Uno schema talmente forte che nei rari momenti in cui si cerca di uscirne fuori per dare spazio a scene più recitate (mi viene in mente lo schetch degli Arteteca dell’appuntamento al buio), si respira la tensione di chi cammina su un filo sospeso nel baratro, tra vuoti di scena e impacciati accavallamenti di battute.

Nonostante tutto, sarebbe stupido negare che Made in Sud sia (sia stato? per l’insuccesso di questa serie pare sia stato spostato ad altr giorno nel palinsesto, ndr) un programma seguito dal popolo, anche se i dati auditel quest’anno sembrano destinati a scendere ancora. Che è successo? È successo che il pubblico si è stufato di mangiare sempre la stessa minestra, sempre più fredda ed insipida. Hai voglia a mettere sale e pepe, il risultato sarà sempre un’indigestione, o al massimo una notte in bagno.

Messi da parte tecnicismi e pareri personali, veniamo ad un punto saliente, che sta creando non poche discussioni: Gigi D’Alessio. Non voglio parlare dell’uomo Gigi D’Alessio, né del cantante. Per gusti musicali personali non sono propenso ad apprezzare la musica di D’Alessio e trovo che le sue incursioni cantate poco giovino ad un programma già a terra. Non voglio nemmeno parlare dei motivi per i quali D’Alessio sia stato chiamato ala conduzione di Made in Sud, c’è chi dice “sta llà pecchè sta chino ‘e riebbete”. Embè? Non ci sarebbe niente di male nell’accettare un lavoro che ti permette di guadagnare qualcosa per riparare a probabili problemi economici.

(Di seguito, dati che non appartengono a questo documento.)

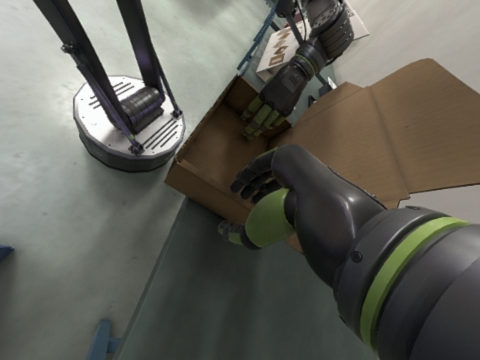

Voglio parlare del D’Alessio monologhista. Figura che mi desta molta curiosità. Certo, non bisogna essere molto severi con Gigi. Non è un attore, non possiamo aspettarci la reincarnazione di Vittorio Gassman. Ma sui contenuti dei suoi monologhi ci sarebbe moltissimo di cui discutere.

È sincero quando tesse le lodi della Napoletanità? È sincero quando ne esalta la storia? Non so a voi, ma a me ha dato l’impressione dei bambini quando recitano la poesia di Pasqua. Una pappardella imparata a memoria, recitata con poca convinzione e con qualche pausa ad effetto per creare quel giusto pathos che serve ad arruffianarsi i pareri di chi, forse soltando per moda, finge di riscoprire l’identità partenopea, un’identità che è forte, che oggi più di ieri è presente nel lavoro di tanta gente che vede nel risveglio culturale un’alternativa concreta alle contraddizioni di questa città.

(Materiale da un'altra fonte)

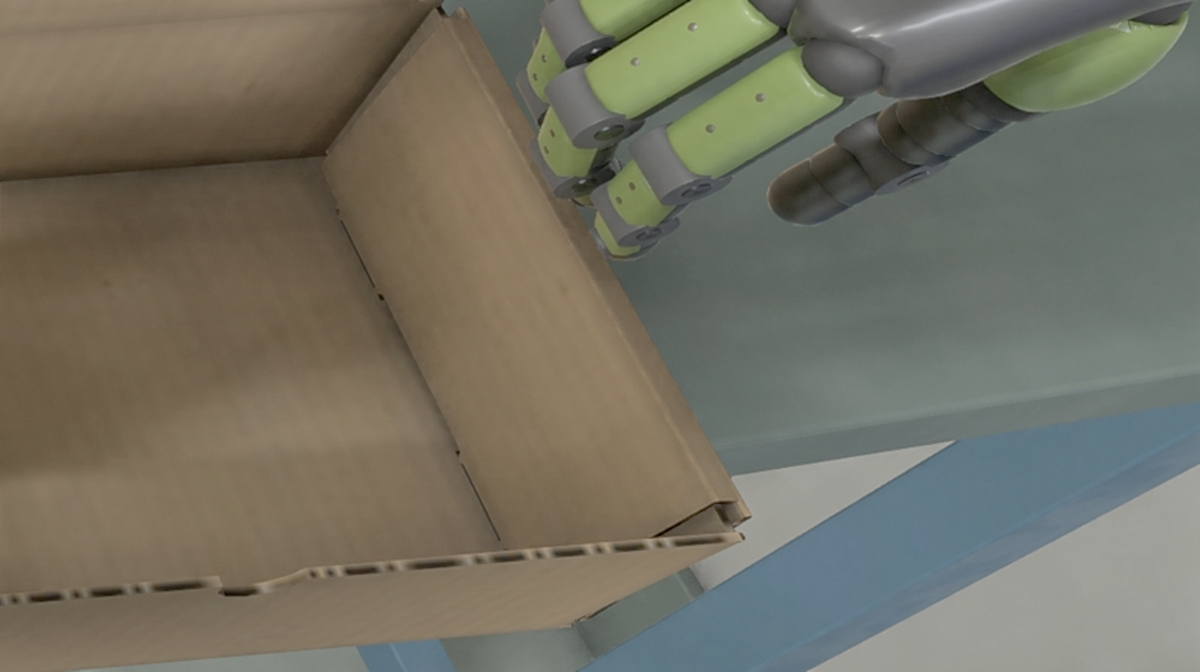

E poi, caro Gigi, cari autori di Made in Sud, non ha troppo senso propinare monologhi sulla grandezza culturale di Napoli all’interno del contenitore Made in Sud, un contenitore che sinceramente con la cultura partenopea ha veramente pochissimo a che fare. Direi niente a che fare. Che senso ha strizzare l’occhio ad un racconto identitario se quell’occhio è già “ammarrato” dal cazzotto della mediocrità che lo stesso programma elargisce in quantità industriali? Cioè, con tutto il cuore, non si può sentire nominare Ferdinando IV dopo “vita cuore e battito”. È come dire “Ua, quanto è buona la pizza” mentre mangi, voracemente e senza gustare, il nuovissimo Crispy Mc Merda. Non so se ho reso l’idea.

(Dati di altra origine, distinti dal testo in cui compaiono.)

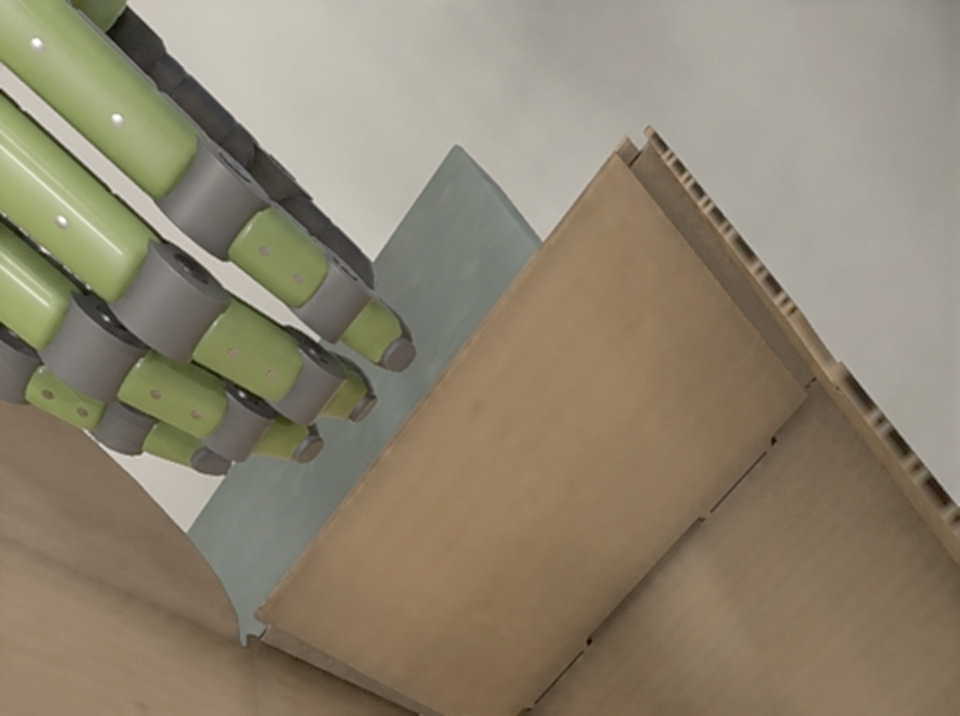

Detto questo resta l’amaro in bocca, per i tempi che viviamo, per una comicità che non c’è più, per un sistema che ormai funziona così. Peccato. Mi sarebbe piaciuto se Made in Sud fosse stato uno di quei programmi dedicati alla vera comicità. Un programma dedicato a tanti attori napoletani che fanno dell’ottima comicità e che restano relegati nei piccoli teatrini (sempre siano lodati!). Ci avrei fatto il provino, o forse l’ho già fatto e sono stato scartato, magari perché sono un cane (probabile) o perché dicevo cose non adatte a quel contenitore (probabile anche questo). Tuttavia, al di là del programma, resta il pubblico. Se volete vedere Made in Sud sintonizzatevi su Rai Due il mercoledì sera, o magari registrate una puntata soltanto e vedetevela una volta a settimana, tanto è la stessa identica cosa.

“Siamo tutti quanti Made in Sud”? No, grazie. E poca confidenza.